# 17.16: The Nernst Equation for Half-cells


If the S.H.E. is one of the half-cells, the corresponding Nernst equation can be viewed as a description of the other half-cell. Using the cell in which the silver–silver ion electrode opposes the S.H.E., as in the preceding example, the cell potential is the algebraic sum of the potential of the silver terminal and the potential of the platinum terminal. We can represent the potential of the silver–silver ion electrode as $${\mathcal{E}}_{Ag\mid {Ag}^+}$$. Since the S.H.E. is always at standard conditions, its potential, which we can represent as $${\mathcal{E}}^o_{Pt\mid H_2\mid H^+}$$, is zero by definition. The cell potential is

$\mathcal{E}={\mathcal{E}}_{Ag\mid {Ag}^+}+{\mathcal{E}}^o_{Pt\mid H_2\mid H^+}$

The potential of the cell with both half-cells at standard conditions is

${\mathcal{E}^o={\mathcal{E}}^o_{Ag\mid {Ag}^+}+\mathcal{E}}^o_{Pt\mid H_2\mid H^+}$

and, again since the S.H.E. is at standard conditions, $${\tilde{a}}_{H^+}=1$$ and $$P_{H_2}=1$$. Substituting into the Nernst equation for the full cell, we have

$\mathcal{E}_{Ag\mid {Ag}^+}+ \mathcal{E}^o_{Pt\mid H_2\mid H^+}= \mathcal{E}^o_{Ag\mid Ag^+}+\mathcal{E}^o_{Pt\mid H_2\mid H^+}-\frac{RT}{\mathcal{F}} \ln \frac{1}{\tilde{a}_{Ag}^+}$

or

$\mathcal{E}_{Ag\mid {Ag}^+}= \mathcal{E}^o_{Ag\mid {Ag}^+}-\frac{RT}{\mathcal{F}} \ln \frac{1}{\tilde{a}_{Ag^+}}$

where the algebraic signs of $$\mathcal{E}_{Ag\mid {Ag}^+}$$ and $$\mathcal{E}^o_{Ag\mid {Ag}^+}$$ correspond to writing the half-reaction in the direction $$Ag^++e^-\to Ag^0$$. Note that this is precisely the equation that we would obtain by writing out the Nernst equation corresponding to the chemical equation $$Ag^++e^-\to Ag^0$$.

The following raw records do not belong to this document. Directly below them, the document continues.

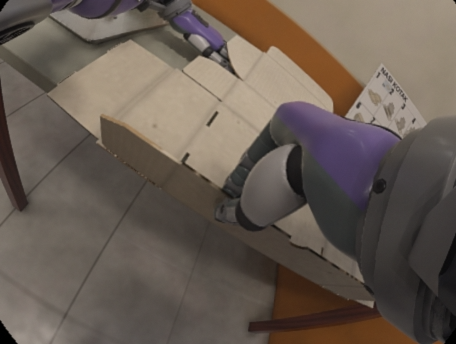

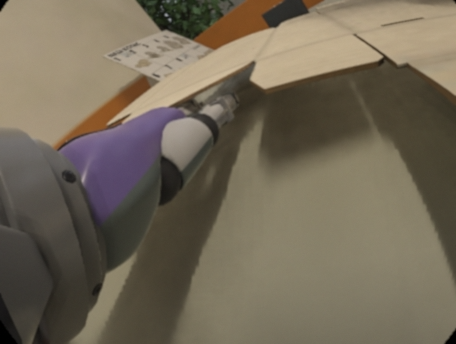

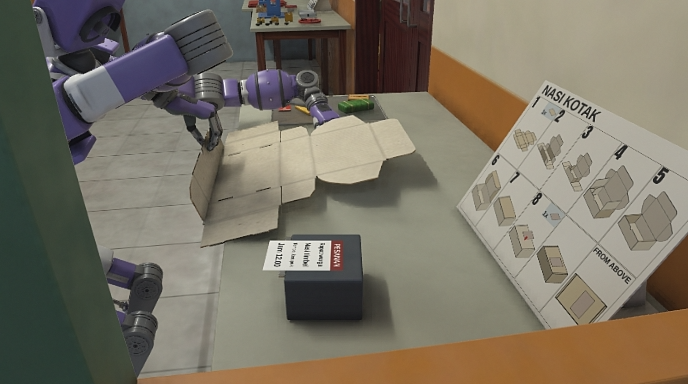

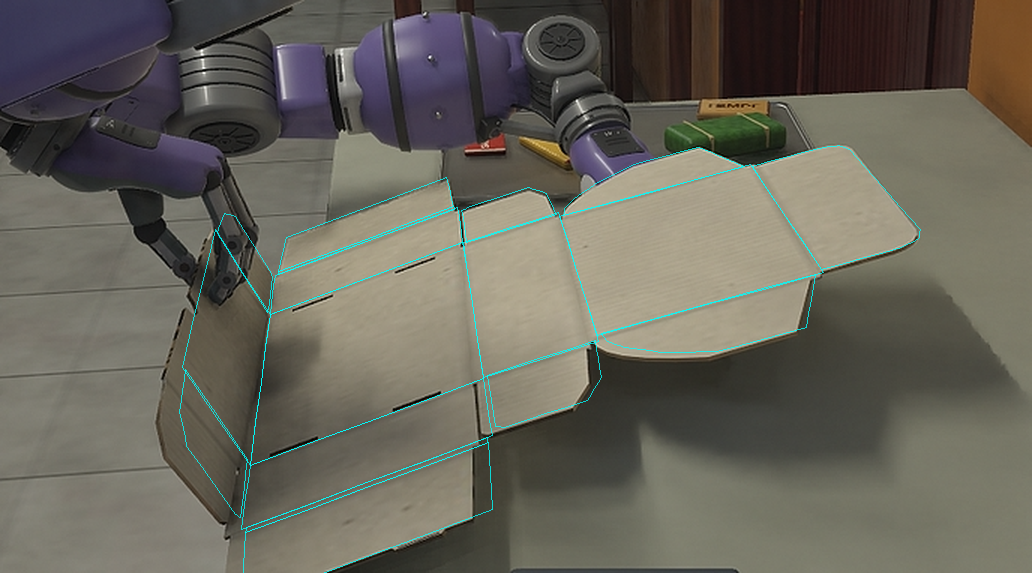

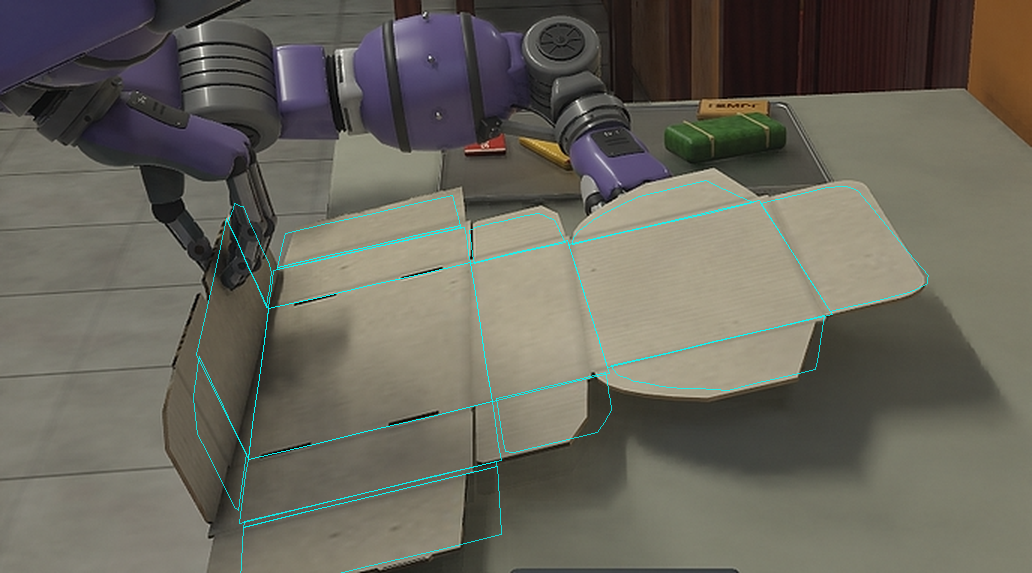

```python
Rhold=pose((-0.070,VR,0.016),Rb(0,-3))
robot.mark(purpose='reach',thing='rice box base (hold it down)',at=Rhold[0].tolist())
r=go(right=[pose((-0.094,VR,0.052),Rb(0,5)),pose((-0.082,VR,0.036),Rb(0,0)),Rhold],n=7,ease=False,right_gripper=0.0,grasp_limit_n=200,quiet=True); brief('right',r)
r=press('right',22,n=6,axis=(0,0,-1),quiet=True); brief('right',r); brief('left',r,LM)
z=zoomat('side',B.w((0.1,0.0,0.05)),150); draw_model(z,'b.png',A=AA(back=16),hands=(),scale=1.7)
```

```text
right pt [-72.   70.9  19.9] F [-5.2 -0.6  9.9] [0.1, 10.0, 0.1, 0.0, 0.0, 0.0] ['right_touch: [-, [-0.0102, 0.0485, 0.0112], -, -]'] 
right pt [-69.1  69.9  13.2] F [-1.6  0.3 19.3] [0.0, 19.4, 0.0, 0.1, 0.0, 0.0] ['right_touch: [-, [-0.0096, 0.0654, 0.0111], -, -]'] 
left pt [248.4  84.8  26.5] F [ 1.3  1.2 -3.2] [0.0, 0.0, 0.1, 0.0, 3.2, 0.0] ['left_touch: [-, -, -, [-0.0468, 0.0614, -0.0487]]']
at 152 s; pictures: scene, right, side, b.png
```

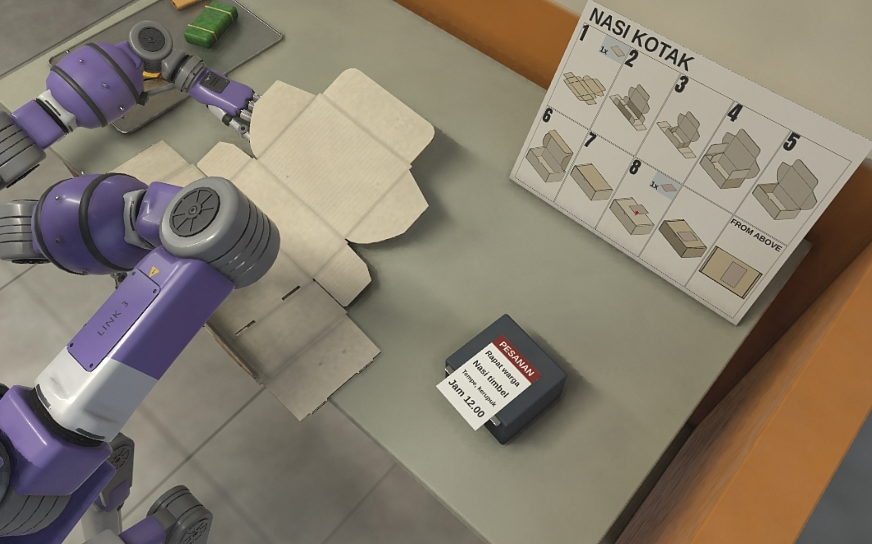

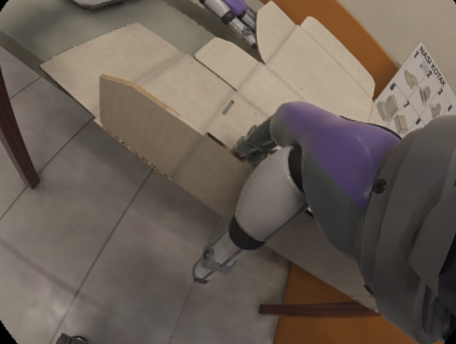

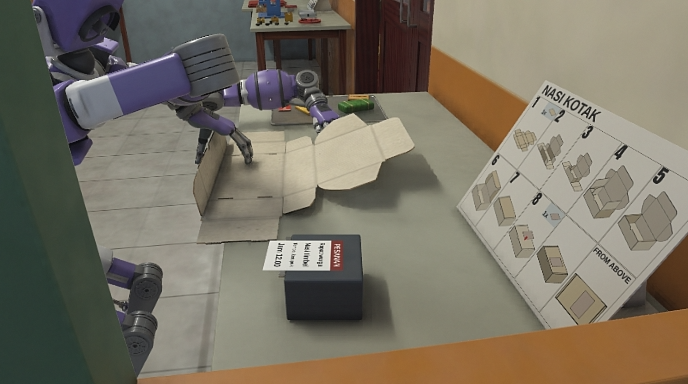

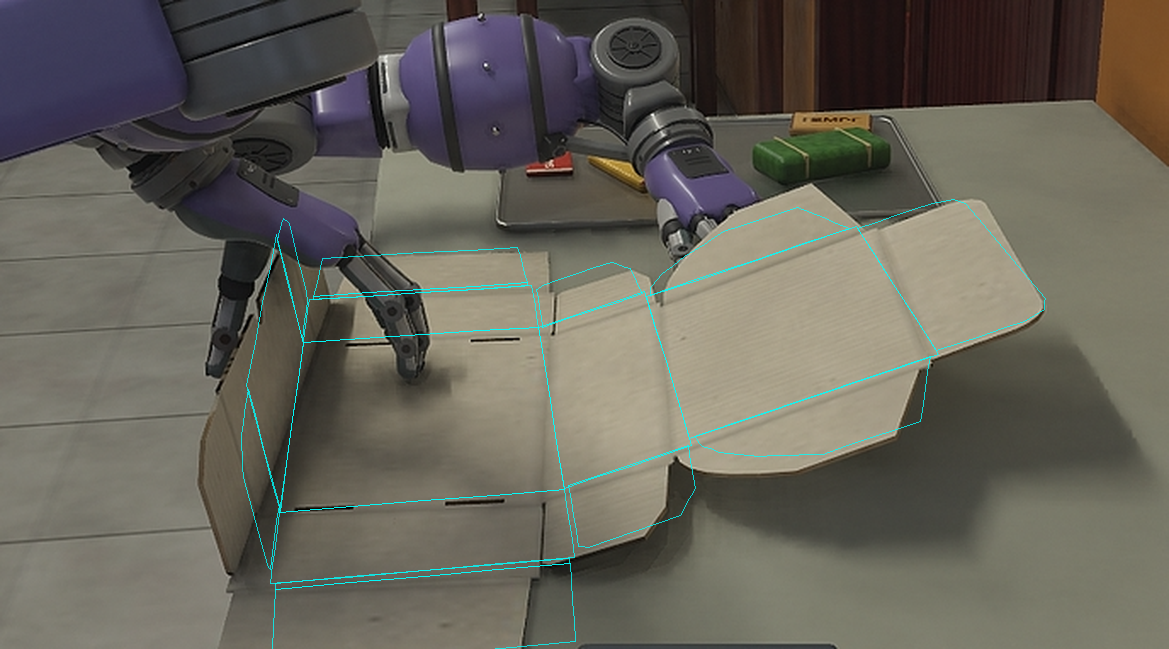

To see how these various conventions work together, let us consider the oxidation of hydroquinone $$\left(H_2Q\right)$$ to quinone $$\left(Q\right)$$ by ferric ion in acidic aqueous solutions:

$2\ {Fe}^{3+}+H_2Q\rightleftharpoons \ 2\ {Fe}^{2+}+Q+2H^+$

The quinone–hydroquinone couple is

and the ferric ion–ferrous ion couple is

$Fe^{3+}+e^-\rightleftharpoons Fe^{2+}$

The standard electrode potentials are $$\mathcal{E}_{Pt\mid Q,H_2Q,H^+}=+0.699\ \mathrm{v}$$ and $$\mathcal{E}_{Pt\mid Fe^{3+},Fe^{2+}}=+0.783\ \mathrm{v}$$. In each case, the numerical value is the potential of a full cell in which the other electrode is the S.H.E. The algebraic sign of the half-cell potential is equal to the sign of the half-cell’s electrical potential when it operates versus the S.H.E.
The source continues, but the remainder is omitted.